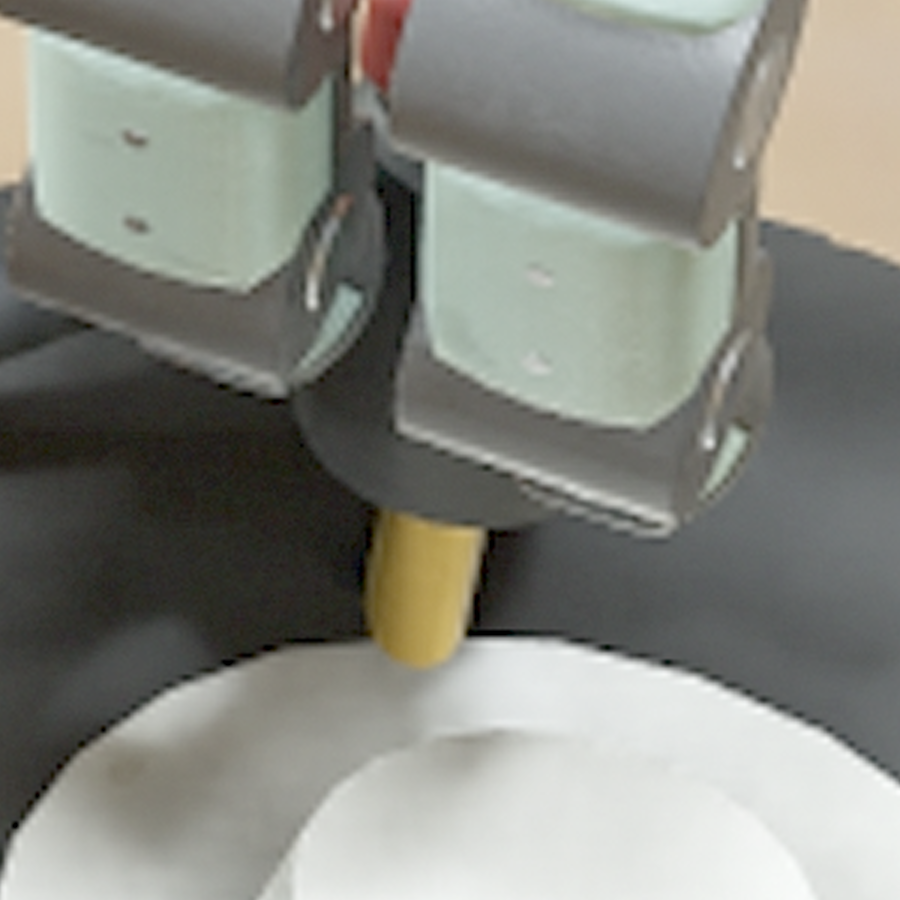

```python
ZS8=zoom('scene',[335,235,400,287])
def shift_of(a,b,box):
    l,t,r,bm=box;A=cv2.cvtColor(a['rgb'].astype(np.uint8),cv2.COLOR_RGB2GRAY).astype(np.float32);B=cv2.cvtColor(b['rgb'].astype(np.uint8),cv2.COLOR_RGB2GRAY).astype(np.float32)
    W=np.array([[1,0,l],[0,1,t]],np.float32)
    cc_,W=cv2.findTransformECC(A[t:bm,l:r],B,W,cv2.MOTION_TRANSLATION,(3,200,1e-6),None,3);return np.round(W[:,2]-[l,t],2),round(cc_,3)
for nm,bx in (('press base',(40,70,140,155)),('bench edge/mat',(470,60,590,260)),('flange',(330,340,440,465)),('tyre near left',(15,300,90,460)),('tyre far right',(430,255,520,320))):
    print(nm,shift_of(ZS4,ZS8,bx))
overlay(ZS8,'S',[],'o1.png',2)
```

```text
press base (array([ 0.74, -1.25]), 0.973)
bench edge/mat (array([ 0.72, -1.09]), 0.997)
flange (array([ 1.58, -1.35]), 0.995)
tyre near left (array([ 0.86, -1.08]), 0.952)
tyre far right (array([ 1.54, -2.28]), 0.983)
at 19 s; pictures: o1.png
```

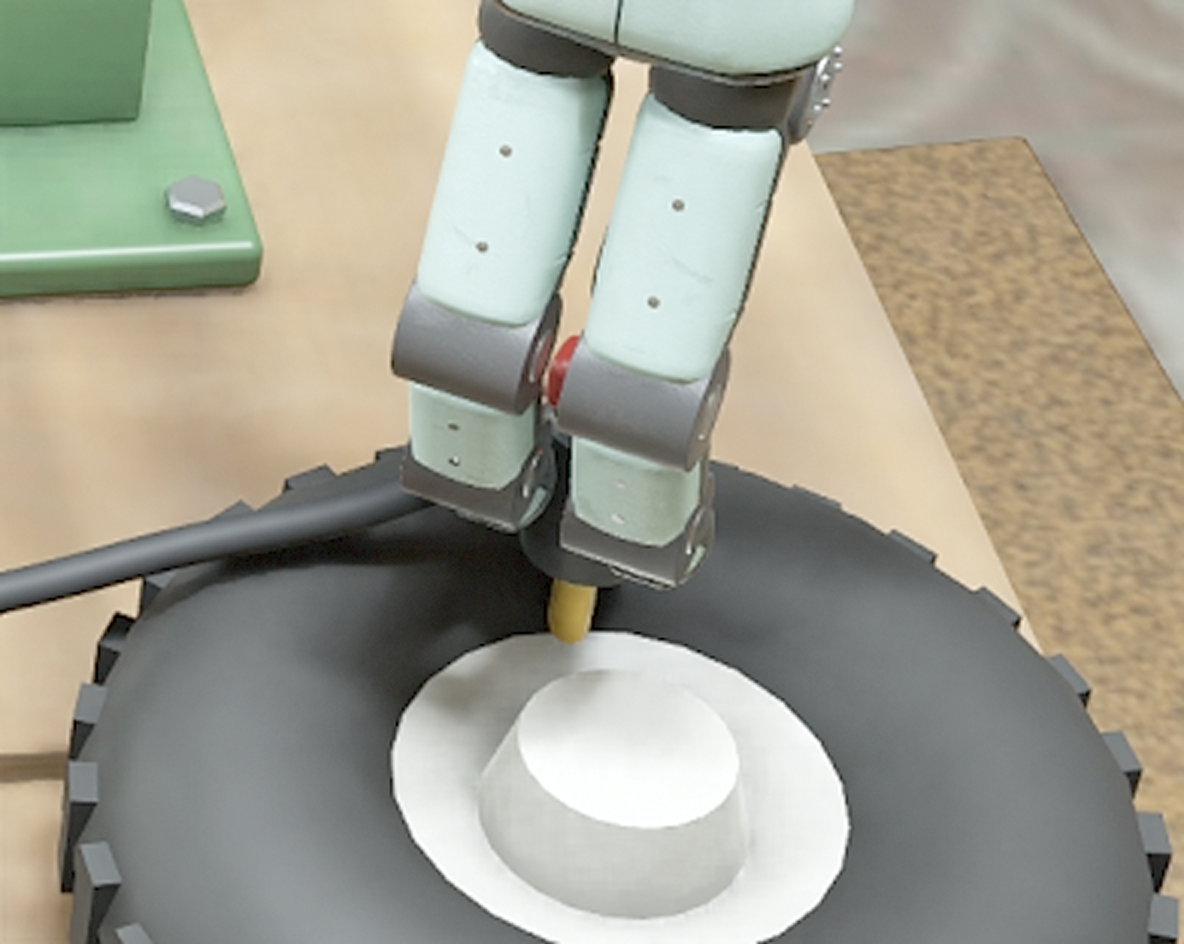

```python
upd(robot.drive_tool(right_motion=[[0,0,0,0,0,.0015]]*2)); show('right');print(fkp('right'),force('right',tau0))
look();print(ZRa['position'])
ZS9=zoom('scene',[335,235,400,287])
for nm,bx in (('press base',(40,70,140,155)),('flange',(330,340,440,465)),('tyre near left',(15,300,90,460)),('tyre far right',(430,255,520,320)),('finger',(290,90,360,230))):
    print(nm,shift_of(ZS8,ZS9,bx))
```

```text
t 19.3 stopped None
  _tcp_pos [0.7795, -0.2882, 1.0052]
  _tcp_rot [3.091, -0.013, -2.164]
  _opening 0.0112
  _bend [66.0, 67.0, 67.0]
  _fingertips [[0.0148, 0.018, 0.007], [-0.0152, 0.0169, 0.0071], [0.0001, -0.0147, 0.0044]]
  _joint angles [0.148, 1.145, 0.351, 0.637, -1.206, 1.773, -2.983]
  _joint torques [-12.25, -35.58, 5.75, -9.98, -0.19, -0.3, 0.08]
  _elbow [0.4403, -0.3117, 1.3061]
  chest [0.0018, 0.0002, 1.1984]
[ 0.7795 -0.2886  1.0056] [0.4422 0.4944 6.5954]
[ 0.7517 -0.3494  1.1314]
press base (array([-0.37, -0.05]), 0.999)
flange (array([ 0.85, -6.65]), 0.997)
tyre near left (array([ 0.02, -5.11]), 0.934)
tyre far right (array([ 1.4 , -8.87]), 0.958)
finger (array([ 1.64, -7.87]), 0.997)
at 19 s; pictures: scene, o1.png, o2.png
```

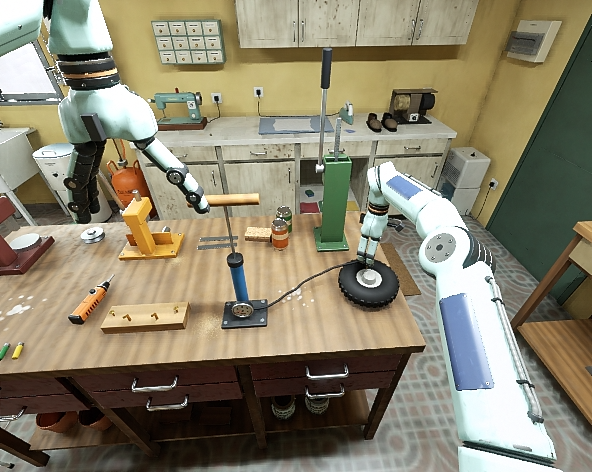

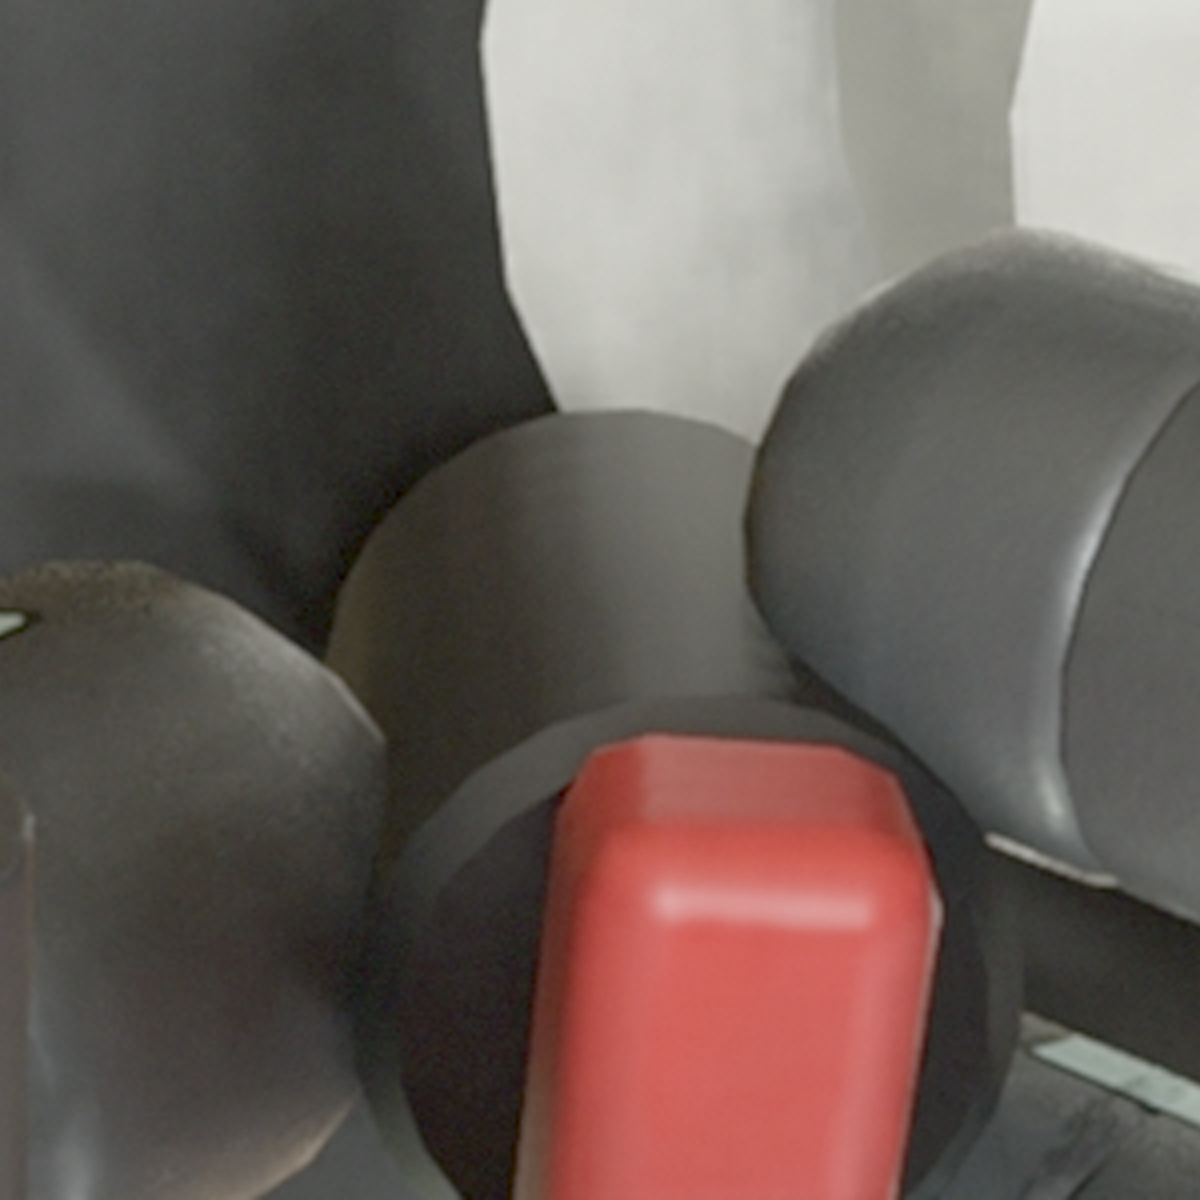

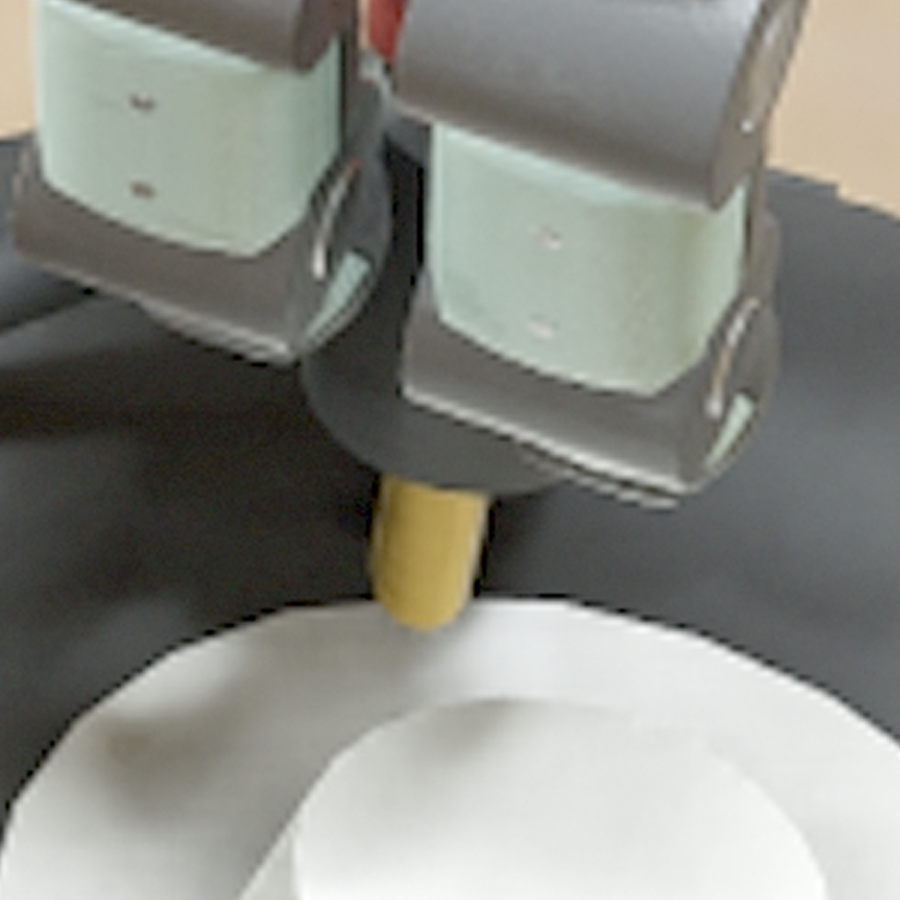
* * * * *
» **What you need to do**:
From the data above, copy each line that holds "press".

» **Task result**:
for nm,bx in (('press base',(40,70,140,155)),('bench edge/mat',(470,60,590,260)),('flange',(330,340,440,465)),('tyre near left',(15,300,90,460)),('tyre far right',(430,255,520,320))):
press base (array([ 0.74, -1.25]), 0.973)
for nm,bx in (('press base',(40,70,140,155)),('flange',(330,340,440,465)),('tyre near left',(15,300,90,460)),('tyre far right',(430,255,520,320)),('finger',(290,90,360,230))):
press base (array([-0.37, -0.05]), 0.999)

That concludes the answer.